Getting Dirty with Larry Rothfield
August 9, 2017
Lawrence Rothfield is associate professor of English and Comparative Literature at the University of Chicago, where he is currently directing a major three year research initiative on illicit antiquities markets, “The Past for Sale: New Approaches to the Study of Archaeological Looting.”
If you could recommend one thing to better protect heritage, what would it be?
A Pigovian (corrective) tax on antiquities. This would raise funds to support anti-looting efforts, would reduce demand, and would give the antiquities trade an incentive to clean up their act.
If you could have lived in any era in any civilization, when and where would it have been?
Renaissance Florence, the crucible of modern politics, cultural policy, and recognizably modern efforts to unearth and make sense of the ancient past.
What attracted you to your profession?
My dissertation advisor was the Palestinian intellectual Edward Said, who showed me it was possible to use one’s interpretive skills to criticize policies. Protecting heritage and culture is a policy challenge less intractable than the Israeli-Palestinian conflict, but it is one that is both intellectually complex (what exactly is heritage? culture? How do cultural markets work? How do we measure the social costs of losing heritage or culture? What is the relation between knowledge and aesthetic value? Who should pay to protect the past?) and yet has real-world consequences.

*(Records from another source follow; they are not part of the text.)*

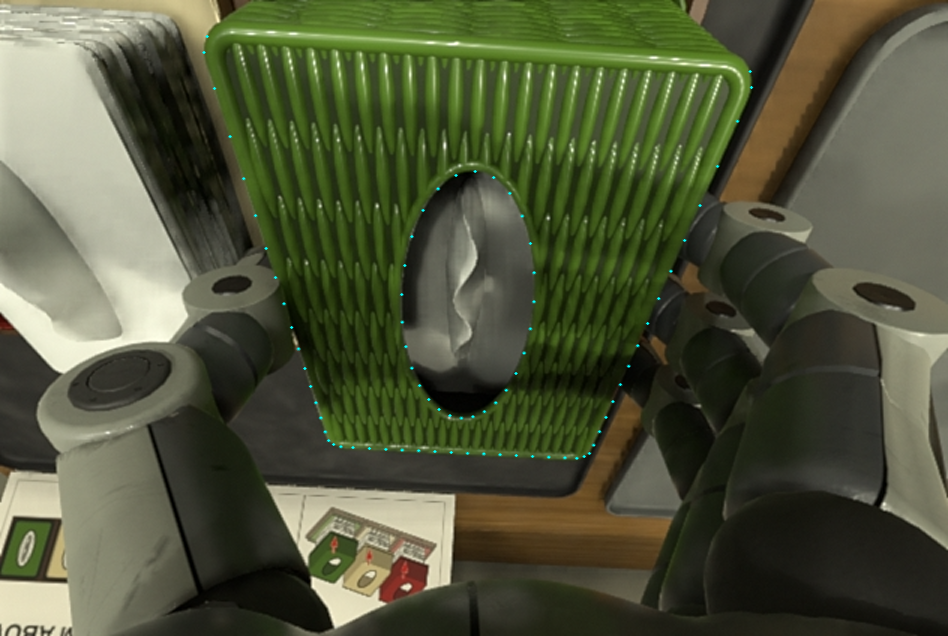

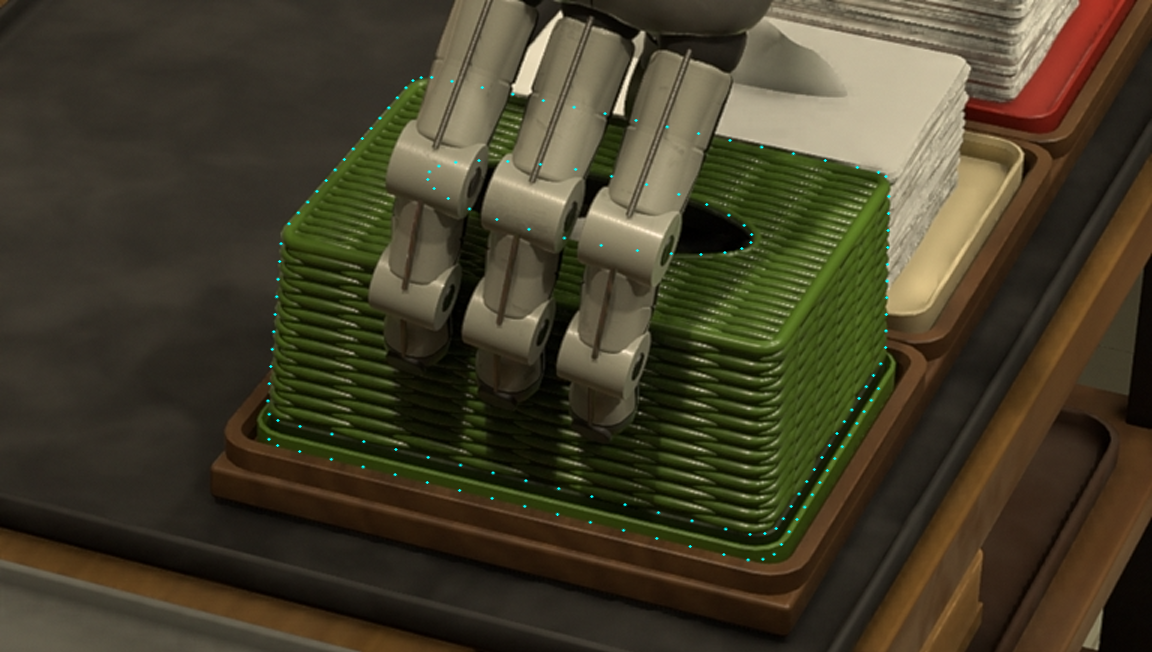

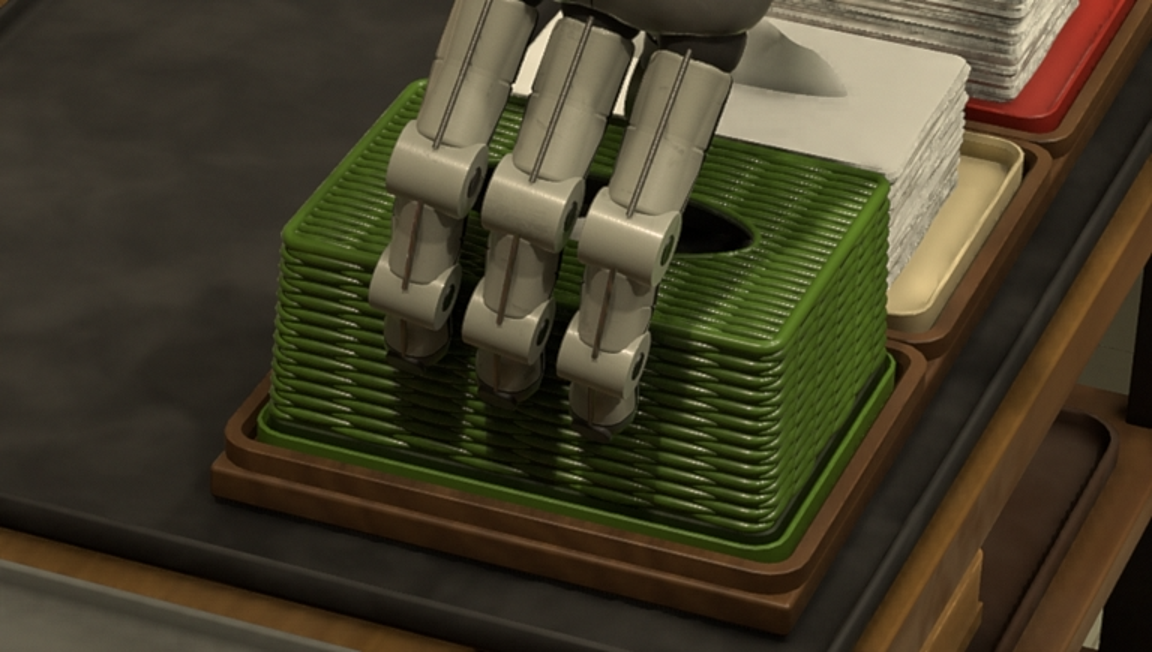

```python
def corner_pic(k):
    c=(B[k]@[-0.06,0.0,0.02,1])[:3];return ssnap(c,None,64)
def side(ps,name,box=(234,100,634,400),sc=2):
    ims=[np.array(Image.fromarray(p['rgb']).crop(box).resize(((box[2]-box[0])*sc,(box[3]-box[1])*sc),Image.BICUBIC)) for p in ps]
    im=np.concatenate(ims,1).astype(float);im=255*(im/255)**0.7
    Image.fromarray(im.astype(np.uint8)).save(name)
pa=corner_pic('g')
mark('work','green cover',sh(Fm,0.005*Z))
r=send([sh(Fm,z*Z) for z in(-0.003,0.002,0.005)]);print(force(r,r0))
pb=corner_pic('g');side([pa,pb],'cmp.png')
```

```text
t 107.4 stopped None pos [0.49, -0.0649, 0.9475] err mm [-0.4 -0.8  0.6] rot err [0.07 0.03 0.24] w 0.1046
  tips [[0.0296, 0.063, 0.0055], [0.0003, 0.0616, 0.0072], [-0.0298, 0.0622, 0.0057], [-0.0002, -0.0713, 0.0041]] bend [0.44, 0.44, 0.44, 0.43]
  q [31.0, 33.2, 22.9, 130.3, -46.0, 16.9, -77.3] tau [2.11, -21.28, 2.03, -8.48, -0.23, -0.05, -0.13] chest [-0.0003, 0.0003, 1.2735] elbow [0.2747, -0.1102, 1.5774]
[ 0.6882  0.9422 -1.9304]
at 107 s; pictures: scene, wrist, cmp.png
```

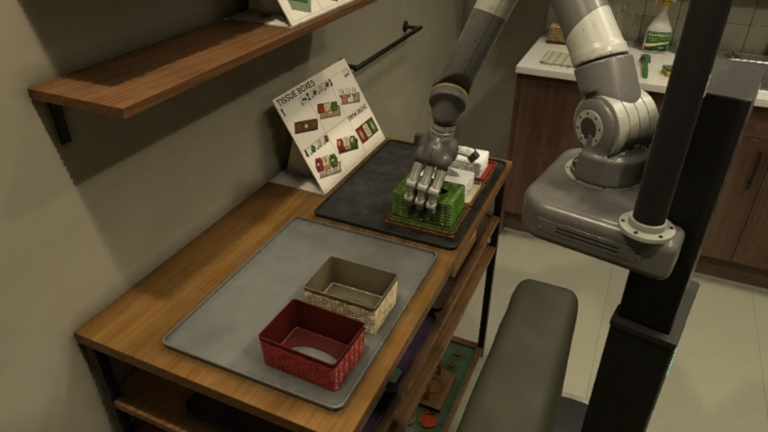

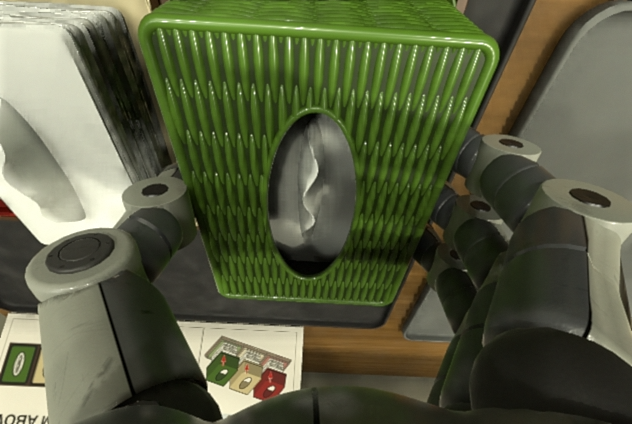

What is one piece of advice can you give the next generation who seek to follow in your footsteps?
Heritage policy is not recognized as a subdiscipline in public policy, nor in anthropology or sociology or any other field. That means that even if you are the world’s leading expert on illicit antiquities markets, you may not find it easy to land a tenure-track job, especially in today’s horrible academic job market. Get tenure first by working on a topic that your discipline cares about; post-tenure you are free to shift to studying heritage.
What is something that few people know about you?
In my spare time, I’ve written a fictional thriller screenplay that made it into the semifinals of the Austin Film Festival (the major screenwriters’ festival) drawing on what I learned in writing my book about the looting of the Iraq Museum.
What are you most proud of accomplishing?
In the aftermath of the 2003 invasion, I organized a multi-day retreat that for the first time brought together all the stakeholders who collectively failed to secure Iraq’s natinal museum and sites – the Pentagon, State Department, uniformed military, UNESCO, heritage NGOs, archaeologists, etc. – to figure out what went wrong and make recommendations to ensure something like this could never happen again. Many of the attendees had never met each other before, and so in addition to getting a crucial sentence added to the military’s war-planning bible stipulating that cultural sites must be secured during invasions, the retreat helped foster a new network that in the years since has done much to drive heritage protection efforts in the US.